Two years later, two new technicians in the forensic unit are given that knife to test their skills on, and find a new set of prints. The immediate conclusion is that Homicide charged the wrong person, screwed up the case, by missing that other set of prints. It's a matter of weeks before Harders is released, and without new evidence, there's no chance of sending Harders back to prison.

Of course, none of this makes sense. It was Forensics, not Homicide, that didn't find--or didn't report--the other set of prints. Harders confessed. And it obviously wasn't Homicide that prosecuted him. But, the Homicide team at Challis Street Station is taking the blame. That has been set up to take the blame. There's an internal inquiry, and of course Commissioner Davies and Superintended Caddick are playing major roles.
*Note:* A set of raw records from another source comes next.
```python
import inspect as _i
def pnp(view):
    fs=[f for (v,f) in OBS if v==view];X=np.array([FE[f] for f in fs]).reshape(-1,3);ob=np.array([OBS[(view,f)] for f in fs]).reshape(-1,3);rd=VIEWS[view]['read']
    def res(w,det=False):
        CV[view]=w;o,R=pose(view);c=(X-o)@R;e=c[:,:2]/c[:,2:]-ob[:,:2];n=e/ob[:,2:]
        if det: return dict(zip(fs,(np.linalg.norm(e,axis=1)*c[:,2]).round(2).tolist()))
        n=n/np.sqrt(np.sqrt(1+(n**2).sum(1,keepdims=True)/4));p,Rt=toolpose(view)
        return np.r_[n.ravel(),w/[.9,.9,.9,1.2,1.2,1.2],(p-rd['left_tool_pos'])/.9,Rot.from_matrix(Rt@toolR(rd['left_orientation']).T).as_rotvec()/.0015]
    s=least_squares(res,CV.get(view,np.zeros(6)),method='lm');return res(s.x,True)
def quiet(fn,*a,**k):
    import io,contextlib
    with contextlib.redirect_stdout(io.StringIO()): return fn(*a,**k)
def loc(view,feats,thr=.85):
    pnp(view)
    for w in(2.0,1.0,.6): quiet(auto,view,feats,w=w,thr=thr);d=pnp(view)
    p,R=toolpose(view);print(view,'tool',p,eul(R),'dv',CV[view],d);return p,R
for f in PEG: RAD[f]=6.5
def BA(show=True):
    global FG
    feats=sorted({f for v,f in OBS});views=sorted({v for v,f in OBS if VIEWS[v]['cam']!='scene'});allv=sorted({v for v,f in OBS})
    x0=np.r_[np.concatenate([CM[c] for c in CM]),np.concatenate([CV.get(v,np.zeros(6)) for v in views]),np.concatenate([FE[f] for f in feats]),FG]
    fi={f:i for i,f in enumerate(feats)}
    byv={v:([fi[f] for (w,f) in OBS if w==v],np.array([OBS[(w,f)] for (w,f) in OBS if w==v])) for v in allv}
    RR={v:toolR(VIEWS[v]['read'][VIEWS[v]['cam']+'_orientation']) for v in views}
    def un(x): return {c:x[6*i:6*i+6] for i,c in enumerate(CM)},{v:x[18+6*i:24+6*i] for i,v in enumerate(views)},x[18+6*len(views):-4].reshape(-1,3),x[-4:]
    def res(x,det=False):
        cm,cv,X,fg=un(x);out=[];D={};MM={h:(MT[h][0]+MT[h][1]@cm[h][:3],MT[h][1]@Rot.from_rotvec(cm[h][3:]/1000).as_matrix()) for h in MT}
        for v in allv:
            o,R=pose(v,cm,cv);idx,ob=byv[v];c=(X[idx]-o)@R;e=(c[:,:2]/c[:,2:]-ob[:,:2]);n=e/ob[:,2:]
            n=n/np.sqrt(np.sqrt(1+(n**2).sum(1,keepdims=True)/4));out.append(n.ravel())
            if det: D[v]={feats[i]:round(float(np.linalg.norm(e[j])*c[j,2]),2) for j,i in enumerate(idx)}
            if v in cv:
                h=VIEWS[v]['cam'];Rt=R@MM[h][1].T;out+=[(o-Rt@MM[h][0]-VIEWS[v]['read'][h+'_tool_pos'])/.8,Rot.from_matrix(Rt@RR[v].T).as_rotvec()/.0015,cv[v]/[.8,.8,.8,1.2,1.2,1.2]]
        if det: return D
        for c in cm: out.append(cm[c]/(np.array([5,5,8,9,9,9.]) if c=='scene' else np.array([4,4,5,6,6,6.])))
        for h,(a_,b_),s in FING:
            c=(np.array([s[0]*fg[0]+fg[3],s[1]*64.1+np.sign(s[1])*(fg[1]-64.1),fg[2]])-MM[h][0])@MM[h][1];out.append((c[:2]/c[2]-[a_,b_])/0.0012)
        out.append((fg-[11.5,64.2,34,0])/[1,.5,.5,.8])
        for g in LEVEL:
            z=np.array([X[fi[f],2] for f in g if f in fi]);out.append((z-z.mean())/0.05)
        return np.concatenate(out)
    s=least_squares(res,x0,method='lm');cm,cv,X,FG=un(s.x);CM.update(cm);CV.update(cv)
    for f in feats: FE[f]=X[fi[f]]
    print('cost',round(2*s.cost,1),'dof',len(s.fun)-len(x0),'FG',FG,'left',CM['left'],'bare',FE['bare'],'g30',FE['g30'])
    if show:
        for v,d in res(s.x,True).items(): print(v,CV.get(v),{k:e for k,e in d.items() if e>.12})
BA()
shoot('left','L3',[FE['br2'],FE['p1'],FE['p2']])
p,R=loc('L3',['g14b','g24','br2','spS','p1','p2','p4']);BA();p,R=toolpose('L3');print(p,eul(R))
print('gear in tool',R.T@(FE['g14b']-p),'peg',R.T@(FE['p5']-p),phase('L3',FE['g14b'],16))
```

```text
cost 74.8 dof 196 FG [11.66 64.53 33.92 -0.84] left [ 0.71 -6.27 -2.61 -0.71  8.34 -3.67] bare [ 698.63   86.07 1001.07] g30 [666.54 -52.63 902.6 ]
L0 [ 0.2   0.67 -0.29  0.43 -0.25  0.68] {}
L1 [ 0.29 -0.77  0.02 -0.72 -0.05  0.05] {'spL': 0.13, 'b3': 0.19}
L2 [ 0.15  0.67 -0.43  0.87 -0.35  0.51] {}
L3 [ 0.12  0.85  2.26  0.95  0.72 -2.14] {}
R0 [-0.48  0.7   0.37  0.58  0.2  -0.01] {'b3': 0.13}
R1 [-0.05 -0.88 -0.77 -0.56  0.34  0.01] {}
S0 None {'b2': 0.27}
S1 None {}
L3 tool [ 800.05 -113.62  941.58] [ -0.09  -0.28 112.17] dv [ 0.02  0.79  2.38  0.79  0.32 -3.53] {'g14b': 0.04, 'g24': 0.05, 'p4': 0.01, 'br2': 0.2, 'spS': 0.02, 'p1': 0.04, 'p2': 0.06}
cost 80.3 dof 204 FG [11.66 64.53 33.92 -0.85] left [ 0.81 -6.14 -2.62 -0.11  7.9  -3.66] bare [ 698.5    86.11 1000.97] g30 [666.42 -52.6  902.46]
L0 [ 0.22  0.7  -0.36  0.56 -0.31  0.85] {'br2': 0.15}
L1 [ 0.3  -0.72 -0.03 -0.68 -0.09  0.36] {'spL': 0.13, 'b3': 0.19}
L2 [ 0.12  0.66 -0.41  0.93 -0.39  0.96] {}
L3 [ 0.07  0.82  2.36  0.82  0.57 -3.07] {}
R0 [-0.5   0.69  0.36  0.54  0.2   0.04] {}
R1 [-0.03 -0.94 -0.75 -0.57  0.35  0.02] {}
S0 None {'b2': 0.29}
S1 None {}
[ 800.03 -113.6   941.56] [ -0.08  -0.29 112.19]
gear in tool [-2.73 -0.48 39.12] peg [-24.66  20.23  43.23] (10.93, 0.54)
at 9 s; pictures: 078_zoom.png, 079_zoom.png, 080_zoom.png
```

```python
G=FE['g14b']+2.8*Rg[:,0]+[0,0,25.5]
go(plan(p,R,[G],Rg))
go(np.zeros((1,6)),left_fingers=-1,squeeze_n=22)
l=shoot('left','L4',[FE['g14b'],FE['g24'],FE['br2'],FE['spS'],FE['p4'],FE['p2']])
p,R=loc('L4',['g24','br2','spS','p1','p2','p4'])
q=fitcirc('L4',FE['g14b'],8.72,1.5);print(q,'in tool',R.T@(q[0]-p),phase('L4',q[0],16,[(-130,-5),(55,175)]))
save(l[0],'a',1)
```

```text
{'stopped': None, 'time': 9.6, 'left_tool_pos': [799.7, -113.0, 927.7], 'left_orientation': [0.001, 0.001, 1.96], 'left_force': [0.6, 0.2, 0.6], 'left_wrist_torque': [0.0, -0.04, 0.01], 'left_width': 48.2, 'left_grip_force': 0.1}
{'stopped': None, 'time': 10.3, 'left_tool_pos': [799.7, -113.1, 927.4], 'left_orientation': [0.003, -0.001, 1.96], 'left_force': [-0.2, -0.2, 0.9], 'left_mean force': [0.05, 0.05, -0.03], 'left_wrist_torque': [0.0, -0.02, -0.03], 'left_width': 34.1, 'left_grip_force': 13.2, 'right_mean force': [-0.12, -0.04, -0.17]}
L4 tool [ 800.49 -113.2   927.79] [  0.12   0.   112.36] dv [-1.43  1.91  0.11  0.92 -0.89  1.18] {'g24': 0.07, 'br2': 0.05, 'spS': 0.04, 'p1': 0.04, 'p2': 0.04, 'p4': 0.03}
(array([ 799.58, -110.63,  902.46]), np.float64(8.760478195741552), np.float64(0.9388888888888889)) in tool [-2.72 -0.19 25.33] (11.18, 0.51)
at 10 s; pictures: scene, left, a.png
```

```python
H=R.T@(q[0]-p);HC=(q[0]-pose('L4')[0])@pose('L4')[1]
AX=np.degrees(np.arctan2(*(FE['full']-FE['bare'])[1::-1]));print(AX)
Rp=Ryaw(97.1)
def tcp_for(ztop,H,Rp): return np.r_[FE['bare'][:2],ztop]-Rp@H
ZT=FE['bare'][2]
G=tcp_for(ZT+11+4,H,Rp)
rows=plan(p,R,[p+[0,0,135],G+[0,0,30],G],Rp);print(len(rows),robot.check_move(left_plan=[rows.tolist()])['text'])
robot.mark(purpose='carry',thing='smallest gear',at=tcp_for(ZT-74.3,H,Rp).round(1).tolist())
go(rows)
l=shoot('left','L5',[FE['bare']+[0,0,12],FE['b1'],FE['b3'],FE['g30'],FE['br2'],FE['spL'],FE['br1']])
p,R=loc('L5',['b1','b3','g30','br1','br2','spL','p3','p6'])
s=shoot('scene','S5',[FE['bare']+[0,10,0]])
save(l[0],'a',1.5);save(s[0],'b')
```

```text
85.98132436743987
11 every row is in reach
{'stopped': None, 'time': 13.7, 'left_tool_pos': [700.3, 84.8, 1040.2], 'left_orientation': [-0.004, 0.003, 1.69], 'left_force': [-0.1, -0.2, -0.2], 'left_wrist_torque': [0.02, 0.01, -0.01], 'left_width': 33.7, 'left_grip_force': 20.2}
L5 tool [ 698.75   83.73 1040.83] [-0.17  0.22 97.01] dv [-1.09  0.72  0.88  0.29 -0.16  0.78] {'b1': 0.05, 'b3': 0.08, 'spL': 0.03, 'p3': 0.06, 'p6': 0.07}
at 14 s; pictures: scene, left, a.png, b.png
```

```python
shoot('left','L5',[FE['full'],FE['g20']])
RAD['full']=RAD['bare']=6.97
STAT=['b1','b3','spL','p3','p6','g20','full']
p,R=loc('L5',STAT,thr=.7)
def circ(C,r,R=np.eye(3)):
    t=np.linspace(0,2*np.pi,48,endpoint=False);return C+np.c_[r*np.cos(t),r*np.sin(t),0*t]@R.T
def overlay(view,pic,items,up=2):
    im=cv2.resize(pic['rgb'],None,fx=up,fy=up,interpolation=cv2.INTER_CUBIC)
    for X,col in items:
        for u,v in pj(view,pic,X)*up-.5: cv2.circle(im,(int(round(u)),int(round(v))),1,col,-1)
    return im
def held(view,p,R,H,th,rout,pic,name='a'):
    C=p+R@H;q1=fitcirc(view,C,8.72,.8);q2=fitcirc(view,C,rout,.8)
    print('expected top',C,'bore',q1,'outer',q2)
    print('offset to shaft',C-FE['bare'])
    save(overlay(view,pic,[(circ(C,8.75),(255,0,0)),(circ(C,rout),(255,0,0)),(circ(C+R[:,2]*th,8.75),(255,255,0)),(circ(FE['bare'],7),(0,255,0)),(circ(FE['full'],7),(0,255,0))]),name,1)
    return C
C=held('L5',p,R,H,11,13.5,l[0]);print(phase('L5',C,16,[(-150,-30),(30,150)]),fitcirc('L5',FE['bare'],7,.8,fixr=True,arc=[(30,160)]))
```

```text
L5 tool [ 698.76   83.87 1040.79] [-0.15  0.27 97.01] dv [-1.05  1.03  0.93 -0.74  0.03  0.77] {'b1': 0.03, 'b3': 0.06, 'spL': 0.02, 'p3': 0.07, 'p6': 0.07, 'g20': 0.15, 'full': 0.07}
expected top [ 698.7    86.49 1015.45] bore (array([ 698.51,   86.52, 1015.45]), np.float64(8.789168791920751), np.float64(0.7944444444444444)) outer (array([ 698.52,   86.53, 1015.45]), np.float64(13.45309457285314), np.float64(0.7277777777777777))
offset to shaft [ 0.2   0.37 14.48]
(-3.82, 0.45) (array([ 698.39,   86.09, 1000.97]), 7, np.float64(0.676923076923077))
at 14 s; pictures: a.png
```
They're also playing roles in something else, something far bigger, and far darker than just setting up scheme to ruin your rivals' reputations. Davies is a major figure, and comes forward as the public face, of a plot to "stop the decay of London and our civilization." It rests on the dearly held idea that London, and the UK generally is in serious, dangerous, potentially irreversible decay. Crime is out of control! It must be stopped.

Isaac Cook, and to a lesser extent, Goddard, when they are separately approached by Caddick and Davies, don't like the idea that democracy won't survive the draconian crackdown Davies is preparing to implement, but neither of the questions the basic premise that crime is rising and social norms are disappearing, and Something Drastic Must Be Done. They just wonder if this is what needs to be done, and whether the cost will be worth it. Goddard is less worried about that last bit than Cook is.

And, I thought, is the UK really that much worse than the US in this? Because, violent crime and other scary street crime is decline. Even counting the mass shootings, which are anything but in decline here. I went to take a look at crime statistics in the UK

Violent and dangers crime is declining there more than it's declining here--possibly due the the lack of an epidemic of mass shootings.

The basic premise is false, and no one in the book questions the basic premise. Nor does the narrative voice, to the extent that that's separate from Cook's viewpoint.

Strang is a good writer.

But I don't want to read the next book, in which the UK presumably goes full fascist. And yes, they do literally discuss in the book that what's being pushed would create a fascist government, disguised by the decorative continuation of the Parliament and the monarchy.

(And no, he doesn't live in the UK himself. He's lived in Australia for decades.)

I received an electronic galley of this book.